Курбатов, вздохнув, развернул дневник и умакнул гусиное перо в чернильницу, написал: «Король говорил с боярином много тайно».
– Ну, написал? – спросил Шереметев.
– Написал.
– Бери Петьшу, Миньку-портного, Гаврилу – и марш в магазины покупать все обновы немецкого платья. Подберите и мне что получше.
– Но ведь надо примерять, Борис Петрович.
– Мне не обязательно, портной знает мою фигуру и размер ноги. За ценой не стойте. Все чтоб по-людски приоделись. Купите мне и париков с десяток, пудру, ну и чего там еще положено к ним. Чтоб не стыдно было на людях показаться. Да и сам хоть побрейся. Оброс как медведь.

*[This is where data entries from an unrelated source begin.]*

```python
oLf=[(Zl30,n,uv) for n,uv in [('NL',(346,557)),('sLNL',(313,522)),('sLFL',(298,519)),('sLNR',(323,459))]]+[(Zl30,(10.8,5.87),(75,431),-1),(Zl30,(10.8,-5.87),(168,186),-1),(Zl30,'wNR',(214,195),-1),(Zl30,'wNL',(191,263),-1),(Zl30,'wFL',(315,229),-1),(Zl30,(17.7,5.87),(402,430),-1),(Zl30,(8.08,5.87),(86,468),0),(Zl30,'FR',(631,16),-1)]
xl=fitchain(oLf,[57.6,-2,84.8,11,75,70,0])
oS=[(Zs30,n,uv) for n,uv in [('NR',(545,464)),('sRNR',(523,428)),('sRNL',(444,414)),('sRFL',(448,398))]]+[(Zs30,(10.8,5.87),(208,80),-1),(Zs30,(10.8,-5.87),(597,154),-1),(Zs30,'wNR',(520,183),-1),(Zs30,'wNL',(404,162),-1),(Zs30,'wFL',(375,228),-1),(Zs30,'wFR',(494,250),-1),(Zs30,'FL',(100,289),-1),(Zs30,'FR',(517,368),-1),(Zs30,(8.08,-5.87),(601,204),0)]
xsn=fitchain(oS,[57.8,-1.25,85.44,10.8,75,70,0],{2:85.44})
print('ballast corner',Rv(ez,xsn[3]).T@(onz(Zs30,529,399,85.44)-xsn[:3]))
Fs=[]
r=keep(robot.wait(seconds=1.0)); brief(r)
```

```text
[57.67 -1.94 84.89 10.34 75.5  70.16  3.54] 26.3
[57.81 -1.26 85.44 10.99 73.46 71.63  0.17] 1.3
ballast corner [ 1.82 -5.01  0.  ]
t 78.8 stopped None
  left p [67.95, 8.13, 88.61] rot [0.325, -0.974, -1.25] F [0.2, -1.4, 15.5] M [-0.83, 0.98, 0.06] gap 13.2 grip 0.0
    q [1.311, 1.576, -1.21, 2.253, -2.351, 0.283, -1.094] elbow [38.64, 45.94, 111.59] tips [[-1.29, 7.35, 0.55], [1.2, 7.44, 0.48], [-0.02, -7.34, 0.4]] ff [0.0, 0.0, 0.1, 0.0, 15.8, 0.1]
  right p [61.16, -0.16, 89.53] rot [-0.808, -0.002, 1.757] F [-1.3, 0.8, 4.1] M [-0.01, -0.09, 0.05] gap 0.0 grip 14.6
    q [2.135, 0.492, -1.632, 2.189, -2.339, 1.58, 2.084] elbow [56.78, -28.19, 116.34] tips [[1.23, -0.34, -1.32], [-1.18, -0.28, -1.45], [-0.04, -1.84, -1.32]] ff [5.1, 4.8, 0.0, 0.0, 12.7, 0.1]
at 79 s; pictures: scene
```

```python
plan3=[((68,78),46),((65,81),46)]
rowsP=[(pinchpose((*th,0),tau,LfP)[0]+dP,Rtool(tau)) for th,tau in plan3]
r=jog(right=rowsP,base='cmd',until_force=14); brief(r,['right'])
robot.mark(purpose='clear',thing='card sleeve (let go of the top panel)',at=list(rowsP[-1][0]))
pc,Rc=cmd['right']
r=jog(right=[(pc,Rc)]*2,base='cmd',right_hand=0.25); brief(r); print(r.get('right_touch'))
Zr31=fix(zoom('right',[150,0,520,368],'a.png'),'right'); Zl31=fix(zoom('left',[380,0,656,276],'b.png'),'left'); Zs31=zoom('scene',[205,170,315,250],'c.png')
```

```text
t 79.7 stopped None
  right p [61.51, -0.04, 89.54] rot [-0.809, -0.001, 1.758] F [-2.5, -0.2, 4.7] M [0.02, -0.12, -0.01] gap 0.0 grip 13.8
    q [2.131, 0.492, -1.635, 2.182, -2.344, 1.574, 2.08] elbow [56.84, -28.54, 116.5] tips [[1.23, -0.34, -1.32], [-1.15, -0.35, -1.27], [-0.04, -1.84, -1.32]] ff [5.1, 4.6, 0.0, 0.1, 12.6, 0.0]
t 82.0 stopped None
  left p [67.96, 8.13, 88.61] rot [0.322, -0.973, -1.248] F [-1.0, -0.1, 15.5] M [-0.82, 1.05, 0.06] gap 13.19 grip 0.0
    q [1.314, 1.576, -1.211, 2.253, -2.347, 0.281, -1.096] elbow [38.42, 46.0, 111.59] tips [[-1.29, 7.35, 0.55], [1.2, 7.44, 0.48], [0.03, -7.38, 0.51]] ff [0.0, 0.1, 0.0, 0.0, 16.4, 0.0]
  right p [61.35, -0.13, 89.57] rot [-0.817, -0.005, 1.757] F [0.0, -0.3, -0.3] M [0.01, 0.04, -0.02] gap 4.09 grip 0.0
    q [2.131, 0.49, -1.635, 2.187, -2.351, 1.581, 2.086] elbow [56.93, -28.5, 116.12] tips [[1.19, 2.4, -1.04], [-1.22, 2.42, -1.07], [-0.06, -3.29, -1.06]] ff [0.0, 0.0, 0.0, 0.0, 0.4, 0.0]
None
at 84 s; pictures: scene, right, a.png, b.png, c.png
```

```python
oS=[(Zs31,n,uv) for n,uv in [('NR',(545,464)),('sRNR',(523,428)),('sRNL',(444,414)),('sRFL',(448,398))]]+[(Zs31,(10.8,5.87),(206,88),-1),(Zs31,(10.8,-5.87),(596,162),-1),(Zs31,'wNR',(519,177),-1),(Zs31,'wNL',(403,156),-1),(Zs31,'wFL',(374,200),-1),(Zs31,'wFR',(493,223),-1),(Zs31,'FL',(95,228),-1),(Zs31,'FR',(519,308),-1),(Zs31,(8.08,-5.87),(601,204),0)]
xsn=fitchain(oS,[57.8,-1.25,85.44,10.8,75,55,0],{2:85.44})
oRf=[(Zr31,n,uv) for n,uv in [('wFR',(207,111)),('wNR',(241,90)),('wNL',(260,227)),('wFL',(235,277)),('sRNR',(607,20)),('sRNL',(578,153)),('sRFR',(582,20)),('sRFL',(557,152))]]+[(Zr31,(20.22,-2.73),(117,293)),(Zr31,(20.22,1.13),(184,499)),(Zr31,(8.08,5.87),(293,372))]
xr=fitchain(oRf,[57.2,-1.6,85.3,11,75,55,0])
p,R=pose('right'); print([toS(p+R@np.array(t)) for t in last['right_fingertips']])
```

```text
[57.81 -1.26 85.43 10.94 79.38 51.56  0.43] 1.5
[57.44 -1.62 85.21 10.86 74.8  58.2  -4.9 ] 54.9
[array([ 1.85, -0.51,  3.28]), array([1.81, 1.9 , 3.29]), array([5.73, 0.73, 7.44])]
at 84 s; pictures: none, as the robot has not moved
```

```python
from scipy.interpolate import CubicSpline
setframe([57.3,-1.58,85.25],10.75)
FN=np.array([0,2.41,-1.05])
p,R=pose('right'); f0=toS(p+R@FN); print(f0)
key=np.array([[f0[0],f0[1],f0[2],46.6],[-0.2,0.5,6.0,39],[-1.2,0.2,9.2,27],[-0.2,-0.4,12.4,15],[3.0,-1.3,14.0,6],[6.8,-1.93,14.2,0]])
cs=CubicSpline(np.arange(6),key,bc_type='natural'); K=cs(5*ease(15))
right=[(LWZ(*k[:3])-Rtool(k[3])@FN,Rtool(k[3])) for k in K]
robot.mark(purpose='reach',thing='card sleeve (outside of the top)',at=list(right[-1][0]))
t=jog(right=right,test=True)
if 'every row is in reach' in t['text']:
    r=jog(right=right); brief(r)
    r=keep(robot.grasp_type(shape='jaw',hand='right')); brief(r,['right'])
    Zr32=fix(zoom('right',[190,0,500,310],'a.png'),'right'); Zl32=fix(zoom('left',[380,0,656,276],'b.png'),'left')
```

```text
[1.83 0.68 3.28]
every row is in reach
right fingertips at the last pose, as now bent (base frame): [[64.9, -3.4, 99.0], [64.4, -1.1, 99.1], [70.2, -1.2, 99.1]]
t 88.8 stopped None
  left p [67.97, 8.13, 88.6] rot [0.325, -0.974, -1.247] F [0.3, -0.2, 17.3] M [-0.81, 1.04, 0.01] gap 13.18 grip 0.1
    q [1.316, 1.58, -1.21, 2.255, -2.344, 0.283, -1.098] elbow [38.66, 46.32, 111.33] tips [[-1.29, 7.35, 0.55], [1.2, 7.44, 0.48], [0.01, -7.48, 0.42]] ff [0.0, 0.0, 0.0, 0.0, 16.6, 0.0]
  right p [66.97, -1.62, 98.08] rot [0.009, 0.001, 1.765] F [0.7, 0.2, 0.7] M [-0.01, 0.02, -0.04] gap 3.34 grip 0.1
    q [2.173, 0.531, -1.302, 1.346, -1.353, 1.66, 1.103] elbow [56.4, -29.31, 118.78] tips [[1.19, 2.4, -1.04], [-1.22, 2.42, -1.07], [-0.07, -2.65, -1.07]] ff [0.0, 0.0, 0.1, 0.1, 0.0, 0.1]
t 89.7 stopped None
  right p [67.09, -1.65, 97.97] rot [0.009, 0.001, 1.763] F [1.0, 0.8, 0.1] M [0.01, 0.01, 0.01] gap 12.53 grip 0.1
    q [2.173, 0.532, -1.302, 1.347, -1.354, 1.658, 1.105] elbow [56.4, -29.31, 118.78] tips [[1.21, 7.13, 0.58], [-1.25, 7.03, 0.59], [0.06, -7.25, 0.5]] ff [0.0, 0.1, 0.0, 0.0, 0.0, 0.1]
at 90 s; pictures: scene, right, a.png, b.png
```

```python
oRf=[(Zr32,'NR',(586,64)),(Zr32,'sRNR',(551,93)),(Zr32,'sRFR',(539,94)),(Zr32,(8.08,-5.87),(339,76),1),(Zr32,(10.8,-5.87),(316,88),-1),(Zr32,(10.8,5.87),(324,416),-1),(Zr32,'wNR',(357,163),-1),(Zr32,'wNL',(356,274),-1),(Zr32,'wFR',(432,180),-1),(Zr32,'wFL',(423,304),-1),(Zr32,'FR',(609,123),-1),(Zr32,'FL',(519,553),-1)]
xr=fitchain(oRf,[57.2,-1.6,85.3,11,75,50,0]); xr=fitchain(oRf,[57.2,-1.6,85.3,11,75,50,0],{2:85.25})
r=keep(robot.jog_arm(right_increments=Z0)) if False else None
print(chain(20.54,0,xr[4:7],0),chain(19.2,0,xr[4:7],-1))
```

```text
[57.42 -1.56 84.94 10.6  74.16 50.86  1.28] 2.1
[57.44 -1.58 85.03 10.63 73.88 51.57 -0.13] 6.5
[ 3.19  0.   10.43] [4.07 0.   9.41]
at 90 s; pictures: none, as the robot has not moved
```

– Слушаюсь, Борис Петрович, – отвечал радостно Алешка, вновь растягивая рот до ушей.
Глава четвертая
ВЕНА
К Вене подъезжало посольство боярина Шереметева уже в приличествующем Европе виде. И уж не ротмистр Роман возглавлял его, а посланец русского царя – боярин и воевода Борис Петрович Шереметев. Оказалось, под своим-то именем надежнее ехать. Пристойнее.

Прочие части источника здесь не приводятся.